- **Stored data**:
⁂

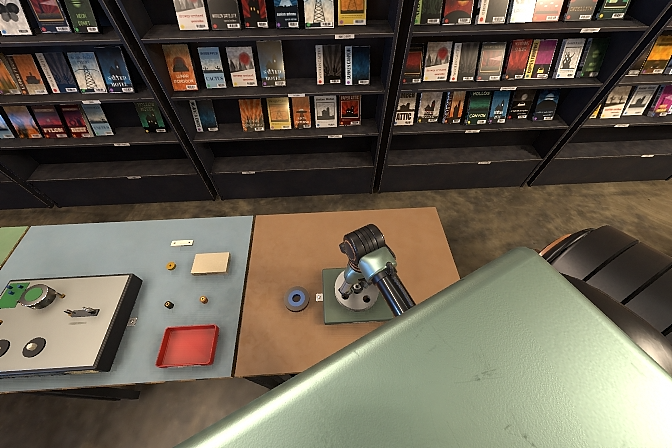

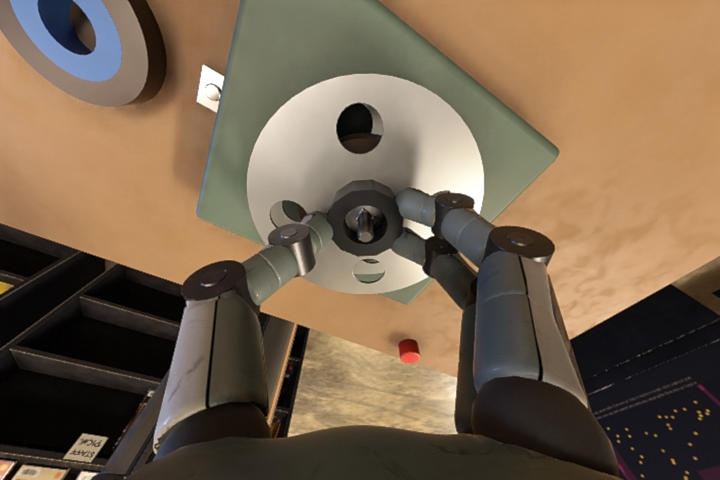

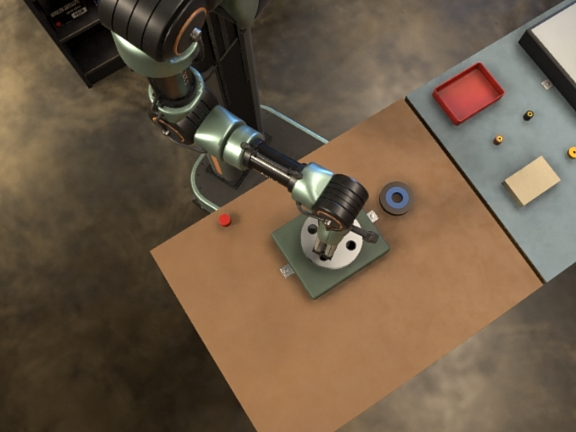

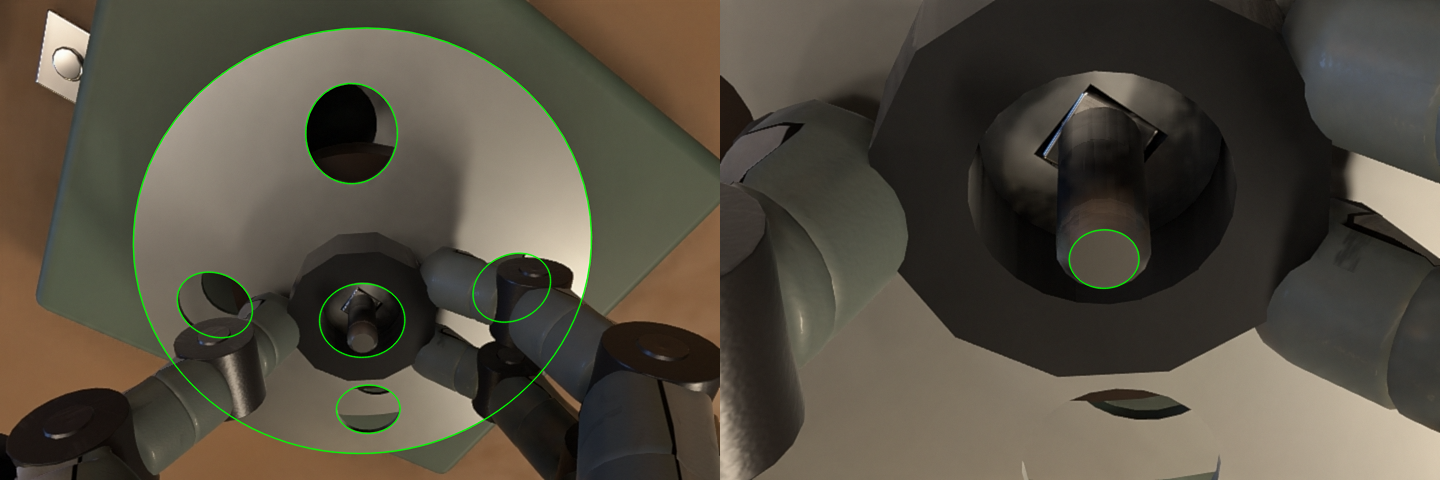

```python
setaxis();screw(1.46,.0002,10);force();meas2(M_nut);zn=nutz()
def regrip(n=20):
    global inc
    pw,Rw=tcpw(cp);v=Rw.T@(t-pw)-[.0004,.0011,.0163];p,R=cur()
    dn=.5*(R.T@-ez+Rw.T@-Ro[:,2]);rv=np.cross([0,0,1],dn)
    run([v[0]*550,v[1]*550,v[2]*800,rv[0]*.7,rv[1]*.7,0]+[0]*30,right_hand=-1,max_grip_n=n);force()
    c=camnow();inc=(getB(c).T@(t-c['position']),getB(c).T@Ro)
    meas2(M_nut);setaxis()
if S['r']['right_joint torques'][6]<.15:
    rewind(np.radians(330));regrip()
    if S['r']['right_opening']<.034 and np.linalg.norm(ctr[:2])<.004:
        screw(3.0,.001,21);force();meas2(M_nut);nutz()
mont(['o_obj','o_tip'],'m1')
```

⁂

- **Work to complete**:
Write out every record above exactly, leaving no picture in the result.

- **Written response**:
```python
setaxis();screw(1.46,.0002,10);force();meas2(M_nut);zn=nutz()
def regrip(n=20):
    global inc
    pw,Rw=tcpw(cp);v=Rw.T@(t-pw)-[.0004,.0011,.0163];p,R=cur()
    dn=.5*(R.T@-ez+Rw.T@-Ro[:,2]);rv=np.cross([0,0,1],dn)
    run([v[0]*550,v[1]*550,v[2]*800,rv[0]*.7,rv[1]*.7,0]+[0]*30,right_hand=-1,max_grip_n=n);force()
    c=camnow();inc=(getB(c).T@(t-c['position']),getB(c).T@Ro)
    meas2(M_nut);setaxis()
if S['r']['right_joint torques'][6]<.15:
    rewind(np.radians(330));regrip()
    if S['r']['right_opening']<.034 and np.linalg.norm(ctr[:2])<.004:
        screw(3.0,.001,21);force();meas2(M_nut);nutz()
mont(['o_obj','o_tip'],'m1')
```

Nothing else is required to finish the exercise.